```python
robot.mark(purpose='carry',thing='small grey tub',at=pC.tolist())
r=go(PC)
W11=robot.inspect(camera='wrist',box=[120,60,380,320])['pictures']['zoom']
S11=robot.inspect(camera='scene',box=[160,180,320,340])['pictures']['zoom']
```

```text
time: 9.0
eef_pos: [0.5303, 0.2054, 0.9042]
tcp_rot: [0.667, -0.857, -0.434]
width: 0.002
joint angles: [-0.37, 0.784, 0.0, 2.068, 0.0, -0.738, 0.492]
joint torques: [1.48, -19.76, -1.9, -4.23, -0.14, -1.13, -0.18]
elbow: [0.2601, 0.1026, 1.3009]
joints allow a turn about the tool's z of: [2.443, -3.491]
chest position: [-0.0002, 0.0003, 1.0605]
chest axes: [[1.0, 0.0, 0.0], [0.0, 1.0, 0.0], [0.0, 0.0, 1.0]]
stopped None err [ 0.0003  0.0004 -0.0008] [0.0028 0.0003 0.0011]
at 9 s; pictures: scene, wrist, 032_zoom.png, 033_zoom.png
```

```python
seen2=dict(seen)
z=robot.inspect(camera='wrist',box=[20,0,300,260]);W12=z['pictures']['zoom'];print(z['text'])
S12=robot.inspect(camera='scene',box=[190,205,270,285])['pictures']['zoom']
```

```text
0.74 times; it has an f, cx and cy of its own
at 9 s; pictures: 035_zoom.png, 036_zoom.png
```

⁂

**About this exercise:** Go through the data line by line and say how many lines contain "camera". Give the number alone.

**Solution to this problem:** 4